Нелегко было с этими столь одаренными, столь поэтическими женщинами. Цветаева пытала письмами Рильке, Зинаида Гиппиус – Акима Волынского, предлагала ему «любовь-труд» к «вашей, совсем вашей Зине». Уставал от потока эпистолярии уже тяжело больной Райнер, не знал, что ему, в конце концов, делать, плотный, земной Флексер-Волынский. Ни та ни другая не понимали, что эта любовь на котурнах – не в радость.
Вновь и вновь, нарушая свой же запрет, болезненно возвращаешься мыслью к чувствам, овладевшим Ахматовой в страшную «нобелевскую неделю», пережитую Пастернаком. Со всех сторон поносят и травят – и геронты в Политбюро, и досточтимые коллеги, и так называемая общественность; с ее же губ то и дело слетают неодобрительные слова, в которых нет ни тени сочувствия. Чем это можно объяснить? Лишь смутой в ущемленной душе. И повторяешь: «Так жили поэты…»
Масса – это гремучая смесь демократического облика и тоталитарного естества.

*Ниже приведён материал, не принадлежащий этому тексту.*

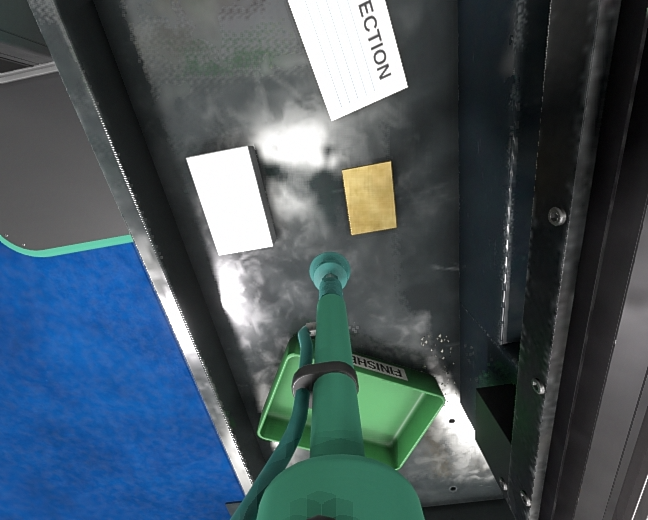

Вот уже столько лет человечество дрожит в предчувствии последнего грома, и с каждым годом надежда на Ноев ковчег все эфемернее и беспочвенней. Когда экологи удивляются нашим действиям, приближающим ад, они не понимают, что люди устали жить в ожидании финиша.
Занятно, что в голубой античности, «на рассвете», именно поиск идеи сформировал эстетический взгляд. Когда Платон поставил ее перед явлением, перед предметом, он, в сущности, подарил поэту возможность уйти от власти предмета. Теперь мы вернулись на круги своя. Видя художника, извлекающего метафизическую абстракцию из вещной, зримой первоосновы, признаем за ним «философский ум».

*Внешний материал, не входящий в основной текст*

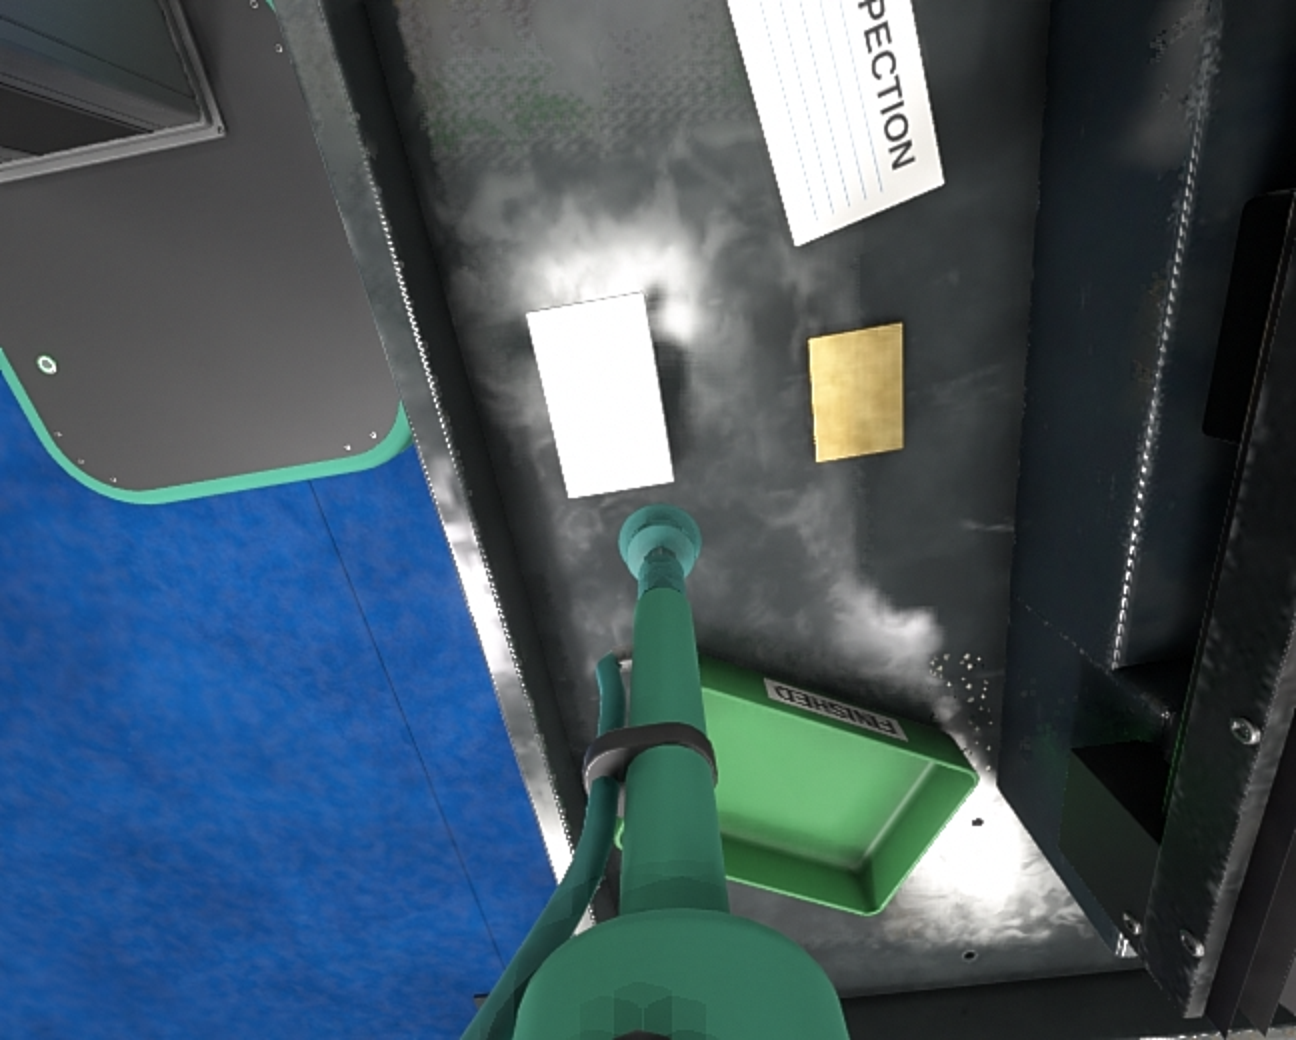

У Феокрита в его идиллиях, у Лукиана описаны споры между тем, кто отстаивает любовь к женщине, и сторонником однополой любви. В полемике побеждает гей, пленивший аудиторию жаром, который усилил его аргументы. Черт побери, у этой дискуссии – тысячелетняя история, и предки, похоже, не знали, что выбрать.
Жил дионисийски, судил олимпийски.
Один прозаик сказал мне: хотите откровение? Я удивился и ответил: еще бы! Он тоже немало был удивлен моей готовностью и, смутившись, пробормотал: вы – нетерпеливый. Чему же оба мы удивились? И почему мы удивились? Все дело в том, что откровение мы оба понимали по-разному. Для меня откровение – это прозрение, озарение, обретение истины, место ему – в устах пророка. Поэтому я и удивился. Не каждый день посулят такое. Похоже, я встретил не просто знакомого – человека с профетическим даром. Но для него откровение лишь откровенность. И если я удивился его посулу, то он удивился моей реакции, проявленному мной интересу. Ведь люди обычно не склонны выслушивать откровенные о себе суждения.

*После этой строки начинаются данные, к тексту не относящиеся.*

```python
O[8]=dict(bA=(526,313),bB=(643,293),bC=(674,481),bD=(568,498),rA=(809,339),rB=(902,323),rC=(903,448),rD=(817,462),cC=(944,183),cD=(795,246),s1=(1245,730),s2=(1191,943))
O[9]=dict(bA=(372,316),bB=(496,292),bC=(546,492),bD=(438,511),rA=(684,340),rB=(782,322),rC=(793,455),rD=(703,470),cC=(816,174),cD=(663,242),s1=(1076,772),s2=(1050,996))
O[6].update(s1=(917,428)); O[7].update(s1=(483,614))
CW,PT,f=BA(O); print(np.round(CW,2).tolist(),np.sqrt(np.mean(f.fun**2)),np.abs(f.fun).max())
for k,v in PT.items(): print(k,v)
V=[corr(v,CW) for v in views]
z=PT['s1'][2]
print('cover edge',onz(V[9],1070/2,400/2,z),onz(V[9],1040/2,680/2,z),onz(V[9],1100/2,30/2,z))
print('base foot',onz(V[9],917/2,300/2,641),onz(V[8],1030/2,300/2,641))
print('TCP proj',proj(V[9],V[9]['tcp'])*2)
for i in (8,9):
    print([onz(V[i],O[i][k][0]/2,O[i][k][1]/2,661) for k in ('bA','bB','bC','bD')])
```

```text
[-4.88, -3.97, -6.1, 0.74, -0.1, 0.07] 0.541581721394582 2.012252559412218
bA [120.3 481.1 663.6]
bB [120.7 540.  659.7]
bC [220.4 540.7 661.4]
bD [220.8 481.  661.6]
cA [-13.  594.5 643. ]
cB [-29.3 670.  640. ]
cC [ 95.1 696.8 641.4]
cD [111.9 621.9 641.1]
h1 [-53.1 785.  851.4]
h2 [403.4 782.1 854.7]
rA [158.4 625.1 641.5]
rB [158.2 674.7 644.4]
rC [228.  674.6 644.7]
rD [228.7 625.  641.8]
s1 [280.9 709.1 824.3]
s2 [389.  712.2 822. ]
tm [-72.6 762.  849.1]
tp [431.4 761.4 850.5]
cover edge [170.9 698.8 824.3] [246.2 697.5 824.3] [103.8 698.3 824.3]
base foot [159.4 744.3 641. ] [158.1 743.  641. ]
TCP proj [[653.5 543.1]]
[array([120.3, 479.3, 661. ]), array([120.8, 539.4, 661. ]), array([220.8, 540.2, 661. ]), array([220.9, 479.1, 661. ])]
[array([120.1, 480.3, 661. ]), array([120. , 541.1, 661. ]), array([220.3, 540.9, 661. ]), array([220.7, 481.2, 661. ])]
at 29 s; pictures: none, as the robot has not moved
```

К несчастью, у нас говорят все неграмотней, искажают не только сами слова, но искажают и их значение, вкладывают в них то и дело самое плоское содержание. Это движение к упрощению закономерно, но так печально!
Поэты, в особенности в начале века, безмерно увлекались эпитетами. Каких они только не напридумывали! И «светозарный», и «огнезарный», и «солнцеликий», и «сребролилейный»! Спустя несколько десятилетий поняли, что эпитет за малым исключением обесточивает строку.
Бесплодие рождает мировоззрение гораздо активнее, чем талант. Тот может без него обойтись.
Бальзаку казалось, что вольность нравов – компенсация за несвободу мысли. Ошибка, которая объясняется вечными поисками равновесия, не существующего в природе. Еще никогда так не блудили, как в пору, когда цензура сдохла. Вольность идет широким фронтом – от мысли до языка и нравов.